Under current law, each of the commissions selects a voting member of the human rights board. The bill would shrink the human rights board, and members would appointed by the governor and “represent underrepresented populations in the state.”

Rep. Jerome Amos Jr., D-Waterloo said it’s not enough to have just one person from each population advising state government.

“You have to understand it’s going to silence numerous diverse voices in our state,” he said.

Bloomingdale disagreed.

“I think they will have a greater voice and they could possibly learn from each other,” she said. “And I do think that they’ll have a better voice.”

The bill would also reduce the power of the Iowa Civil Rights Commission by removing its authority to approve administrative rules and to decide which civil rights complaints to investigate. The commission was formed in 1965 to investigate and hold hearings on Iowans’ complaints of facing illegal discrimination in employment, housing and public accommodations.

Rep. Ross Wilburn, D-Ames, said the state should not give the commission’s power to the agency’s director.

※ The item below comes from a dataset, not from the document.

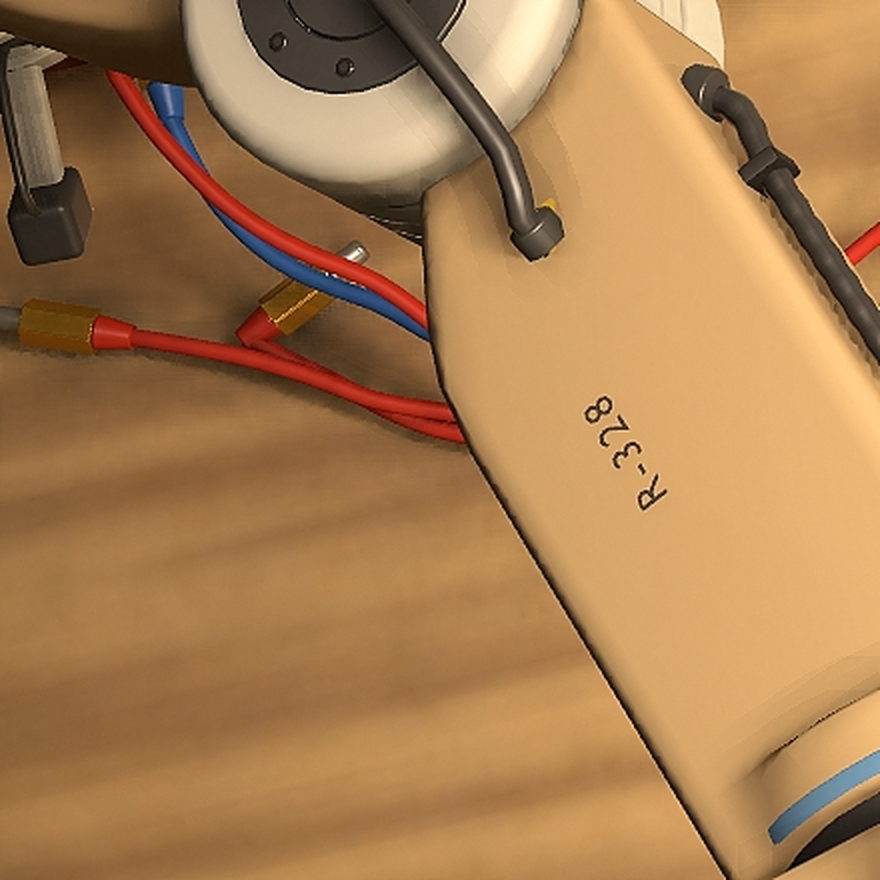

“The commission is specifically empowered to investigate, to hold hearings, all pertaining to holding Iowans accountable to our civil rights law,” he said. “It’s one thing when looking at boards and commissions to look at efficiencies, whether it’s savings, or a board isn’t utilized. It’s another thing to take away the fundamental nature of a board or commission.”

Bloomingdale said she believes the commission will continue to hold hearings on cases.

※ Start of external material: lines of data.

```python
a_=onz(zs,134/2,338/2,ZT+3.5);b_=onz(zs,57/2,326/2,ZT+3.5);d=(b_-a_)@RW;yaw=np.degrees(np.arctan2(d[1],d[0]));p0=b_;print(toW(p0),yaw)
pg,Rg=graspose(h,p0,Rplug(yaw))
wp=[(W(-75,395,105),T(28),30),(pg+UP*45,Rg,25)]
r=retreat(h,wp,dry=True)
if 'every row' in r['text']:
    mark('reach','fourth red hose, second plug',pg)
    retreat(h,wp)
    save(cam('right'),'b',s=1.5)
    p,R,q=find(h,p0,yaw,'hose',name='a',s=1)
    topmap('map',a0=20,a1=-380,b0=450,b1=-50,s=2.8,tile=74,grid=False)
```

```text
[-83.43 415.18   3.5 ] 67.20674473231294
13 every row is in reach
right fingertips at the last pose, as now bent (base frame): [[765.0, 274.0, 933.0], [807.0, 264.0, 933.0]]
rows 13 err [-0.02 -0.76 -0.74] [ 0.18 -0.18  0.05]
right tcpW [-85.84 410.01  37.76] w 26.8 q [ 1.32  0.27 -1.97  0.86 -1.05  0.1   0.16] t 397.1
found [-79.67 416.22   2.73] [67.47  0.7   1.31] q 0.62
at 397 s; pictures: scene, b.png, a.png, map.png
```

“The director of the agency will now be in charge of her department and the 27 full-time employees instead of a volunteer board,” she said.

The Iowa-Nebraska NAACP opposed the civil rights commission changes. President Betty Andrews said in a statement the bill “would deliver a crushing blow to civil rights in Iowa and reduce the opportunity for diverse voices in state government.”

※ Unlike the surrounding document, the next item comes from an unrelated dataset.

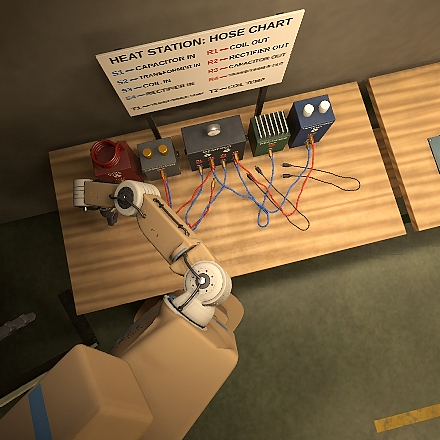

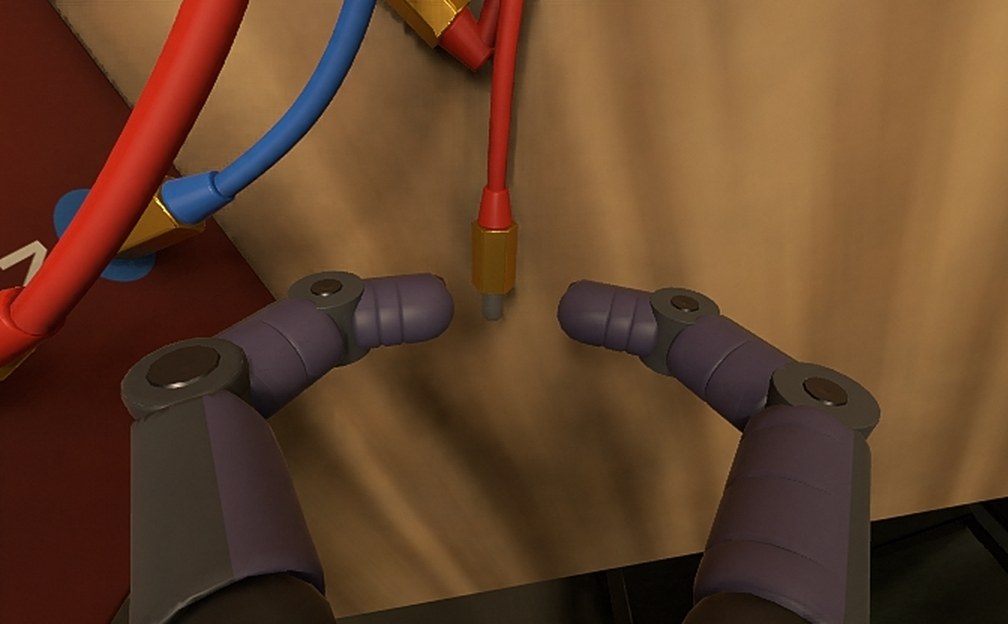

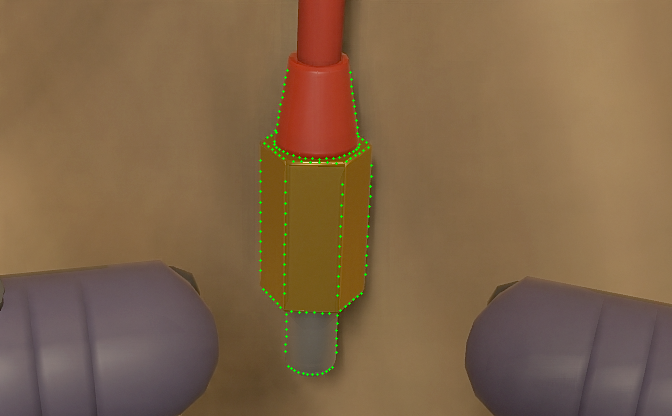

Rep. Charley Thomson, R-Charles City, was one of the Republicans who voted against the bill. He said he has a philosophical disagreement with the bill’s approach to government

“I think government is better when lots of people are participating in it,” Thomson said. “So reducing the number of people involved in boards and commissions, especially when they’re volunteering, seems to me antithetical to getting lots of voices into government.”

He said the civil rights commission changes could have been a separate bill to be considered next year. Thomson said civil rights laws were carefully constructed over many years, and he was disappointed that they’re being changed “in a rather hurried manner.”